Lorsque Woody Allen s'est engagé avec Amazon, pour réaliser sa toute première série, il venait de signer deux beaux succès sur grand écran, avec Blue Jasmine (Oscar de la Meilleure actrice pour Cate Blanchett) et Magic in the Moonlight (porté par Emma Stone). Puis il a tourné L'homme irrationnel (avec Joaquin Phoenix) et Café Society (présenté à Cannes cette année). Et la série ?

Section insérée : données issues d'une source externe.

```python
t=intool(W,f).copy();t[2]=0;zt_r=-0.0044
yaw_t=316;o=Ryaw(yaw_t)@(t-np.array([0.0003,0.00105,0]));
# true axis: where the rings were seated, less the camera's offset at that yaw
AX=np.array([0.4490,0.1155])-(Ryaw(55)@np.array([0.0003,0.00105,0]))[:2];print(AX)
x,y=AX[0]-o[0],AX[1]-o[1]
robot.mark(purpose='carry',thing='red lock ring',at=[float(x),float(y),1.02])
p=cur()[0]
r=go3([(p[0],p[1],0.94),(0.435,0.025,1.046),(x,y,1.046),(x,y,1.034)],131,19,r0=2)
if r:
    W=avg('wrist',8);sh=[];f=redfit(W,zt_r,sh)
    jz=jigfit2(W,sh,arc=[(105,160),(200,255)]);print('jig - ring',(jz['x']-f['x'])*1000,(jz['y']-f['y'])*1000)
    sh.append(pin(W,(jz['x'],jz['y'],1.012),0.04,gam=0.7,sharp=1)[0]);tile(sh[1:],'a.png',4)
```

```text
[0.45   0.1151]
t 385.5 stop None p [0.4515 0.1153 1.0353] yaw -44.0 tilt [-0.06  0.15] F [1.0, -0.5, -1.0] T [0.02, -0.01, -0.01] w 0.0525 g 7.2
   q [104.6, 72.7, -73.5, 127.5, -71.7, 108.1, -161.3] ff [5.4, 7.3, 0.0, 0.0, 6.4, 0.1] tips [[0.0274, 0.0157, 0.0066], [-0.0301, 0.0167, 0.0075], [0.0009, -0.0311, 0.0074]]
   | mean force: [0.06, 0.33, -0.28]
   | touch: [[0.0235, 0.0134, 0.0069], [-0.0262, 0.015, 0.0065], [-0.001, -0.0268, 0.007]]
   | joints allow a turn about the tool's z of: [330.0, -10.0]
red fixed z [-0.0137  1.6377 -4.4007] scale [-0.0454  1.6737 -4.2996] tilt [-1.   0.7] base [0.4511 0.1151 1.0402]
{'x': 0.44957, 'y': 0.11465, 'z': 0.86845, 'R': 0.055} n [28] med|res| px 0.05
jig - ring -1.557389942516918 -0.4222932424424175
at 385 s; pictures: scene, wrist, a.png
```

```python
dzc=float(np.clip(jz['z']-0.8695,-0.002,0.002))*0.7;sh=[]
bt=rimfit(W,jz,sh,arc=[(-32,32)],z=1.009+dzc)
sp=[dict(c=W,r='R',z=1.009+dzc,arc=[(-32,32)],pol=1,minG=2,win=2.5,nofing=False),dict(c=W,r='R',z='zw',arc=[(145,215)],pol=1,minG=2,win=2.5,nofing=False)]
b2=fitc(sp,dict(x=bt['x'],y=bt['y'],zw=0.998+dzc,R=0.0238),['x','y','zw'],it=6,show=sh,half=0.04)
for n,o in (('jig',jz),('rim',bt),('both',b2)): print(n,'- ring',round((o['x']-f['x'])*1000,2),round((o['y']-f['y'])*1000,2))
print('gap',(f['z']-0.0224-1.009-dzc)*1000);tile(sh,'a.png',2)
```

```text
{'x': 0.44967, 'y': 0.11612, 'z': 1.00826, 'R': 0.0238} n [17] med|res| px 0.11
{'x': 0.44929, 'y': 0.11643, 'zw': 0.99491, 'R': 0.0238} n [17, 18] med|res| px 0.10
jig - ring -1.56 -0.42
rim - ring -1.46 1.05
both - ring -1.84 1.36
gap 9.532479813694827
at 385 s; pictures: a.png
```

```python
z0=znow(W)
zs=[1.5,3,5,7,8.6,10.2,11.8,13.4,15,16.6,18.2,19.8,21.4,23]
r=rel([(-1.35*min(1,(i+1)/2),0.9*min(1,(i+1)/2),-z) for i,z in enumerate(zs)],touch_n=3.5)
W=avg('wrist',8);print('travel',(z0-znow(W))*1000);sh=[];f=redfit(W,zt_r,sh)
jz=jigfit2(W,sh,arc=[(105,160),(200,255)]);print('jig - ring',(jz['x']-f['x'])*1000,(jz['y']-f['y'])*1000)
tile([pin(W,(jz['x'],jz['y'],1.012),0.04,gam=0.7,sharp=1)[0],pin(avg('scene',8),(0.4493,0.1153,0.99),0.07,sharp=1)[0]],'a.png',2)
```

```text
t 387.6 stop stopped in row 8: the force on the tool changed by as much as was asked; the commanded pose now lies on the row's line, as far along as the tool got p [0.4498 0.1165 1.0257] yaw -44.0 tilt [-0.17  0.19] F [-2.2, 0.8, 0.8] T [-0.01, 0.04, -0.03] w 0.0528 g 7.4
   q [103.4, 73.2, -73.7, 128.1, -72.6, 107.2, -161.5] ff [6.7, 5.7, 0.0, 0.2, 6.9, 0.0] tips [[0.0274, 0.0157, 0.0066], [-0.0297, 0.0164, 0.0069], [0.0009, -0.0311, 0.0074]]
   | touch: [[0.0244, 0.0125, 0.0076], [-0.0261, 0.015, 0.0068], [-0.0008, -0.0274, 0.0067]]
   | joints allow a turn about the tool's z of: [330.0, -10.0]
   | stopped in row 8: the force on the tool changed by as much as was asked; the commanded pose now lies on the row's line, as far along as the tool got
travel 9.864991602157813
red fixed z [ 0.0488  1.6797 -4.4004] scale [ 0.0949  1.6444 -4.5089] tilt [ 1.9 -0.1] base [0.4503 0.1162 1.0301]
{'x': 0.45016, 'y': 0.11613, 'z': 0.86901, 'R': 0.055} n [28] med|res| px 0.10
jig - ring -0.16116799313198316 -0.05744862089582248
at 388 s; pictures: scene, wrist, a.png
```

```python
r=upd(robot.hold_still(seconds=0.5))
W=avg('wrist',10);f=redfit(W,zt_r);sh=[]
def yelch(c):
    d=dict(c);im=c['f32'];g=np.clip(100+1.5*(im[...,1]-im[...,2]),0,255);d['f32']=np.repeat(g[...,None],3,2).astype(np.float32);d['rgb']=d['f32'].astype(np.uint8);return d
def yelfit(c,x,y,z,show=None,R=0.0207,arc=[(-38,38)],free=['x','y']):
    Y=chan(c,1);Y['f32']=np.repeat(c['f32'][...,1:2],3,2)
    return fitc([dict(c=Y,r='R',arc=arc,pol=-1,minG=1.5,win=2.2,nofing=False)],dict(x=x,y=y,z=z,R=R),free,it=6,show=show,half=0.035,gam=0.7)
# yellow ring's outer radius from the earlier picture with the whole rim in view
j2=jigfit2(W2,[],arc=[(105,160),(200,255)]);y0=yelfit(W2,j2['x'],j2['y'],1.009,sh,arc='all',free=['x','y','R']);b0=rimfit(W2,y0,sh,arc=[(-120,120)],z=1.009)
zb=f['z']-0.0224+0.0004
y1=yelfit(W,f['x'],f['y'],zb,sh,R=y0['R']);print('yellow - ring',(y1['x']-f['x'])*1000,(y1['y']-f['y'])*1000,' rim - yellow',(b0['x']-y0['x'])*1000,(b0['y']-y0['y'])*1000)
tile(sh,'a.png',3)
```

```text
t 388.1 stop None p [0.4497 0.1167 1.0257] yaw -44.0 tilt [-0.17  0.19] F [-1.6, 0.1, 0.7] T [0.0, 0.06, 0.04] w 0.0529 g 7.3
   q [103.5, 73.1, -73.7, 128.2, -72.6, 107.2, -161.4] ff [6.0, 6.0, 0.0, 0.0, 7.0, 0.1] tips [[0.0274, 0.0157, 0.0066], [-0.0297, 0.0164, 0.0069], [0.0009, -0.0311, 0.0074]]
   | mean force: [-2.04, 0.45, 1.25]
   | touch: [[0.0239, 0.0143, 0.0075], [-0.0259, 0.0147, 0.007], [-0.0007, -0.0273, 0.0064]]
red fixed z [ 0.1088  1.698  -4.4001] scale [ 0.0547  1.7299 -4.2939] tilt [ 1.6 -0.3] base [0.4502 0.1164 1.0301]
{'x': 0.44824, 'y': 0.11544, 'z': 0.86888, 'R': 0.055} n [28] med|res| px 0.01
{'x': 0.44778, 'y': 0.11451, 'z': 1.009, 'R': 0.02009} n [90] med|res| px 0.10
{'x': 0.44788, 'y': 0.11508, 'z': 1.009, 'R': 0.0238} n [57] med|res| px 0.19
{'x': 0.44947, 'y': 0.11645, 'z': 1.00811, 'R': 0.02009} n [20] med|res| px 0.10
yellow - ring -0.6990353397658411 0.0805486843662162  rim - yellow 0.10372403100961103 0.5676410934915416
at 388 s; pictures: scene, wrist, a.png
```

La presse US flingue Woody Allen et sa première série pour Amazon

"Je fais ça entre mes films. Ce n'est pas comme ci je prenais une année, sans faire aucun film, pour faire ce travail pour Amazon", confiait Woody Allen, l'an dernier, sur la Croisette (cité par Deadline). "C'est un job qui se rajoute à mon calendrier. Et je dois reconnaître que je ne suis pas aussi bon que ce que j'ai pu fantasmer..." À demi-mot, Woody Allen l'avouait déjà : il n'a pas vraiment pris le temps de se consacrer à sa première oeuvre télévisuelle. Résultat : Crisis in Six Scenes est un téléfilm en six parties, qui se classera certainement parmi les objets oubliables du cinéaste.

L'histoire nous emmène dans le New York des années 1960. Sidney J. Munsinger est un écrivain raté, qui vit des royalties de son seul succès. Avec sa femme, Kay, qui fait dans la thérapie de couple, ils vivent une vie paisible de banlieusards. Mais alors que la Guerre du Vietnam fait rage et que l'Amérique se déchire, une jeune contestataire hippie va faire irruption dans leur vie. Recherchée pour avoir fait sauter une bombe, Lennie Dale, veut changer le monde et bouleverser l'ordre établi de la société consumériste made in USA. Aidée par Kay, qui embrasse les mêmes valeurs révolutionnaires, la jolie blonde va se cacher chez les Munsinger, au grand dam de Sidney, qui n'a aucune envie d'être impliqué dans ces histoires...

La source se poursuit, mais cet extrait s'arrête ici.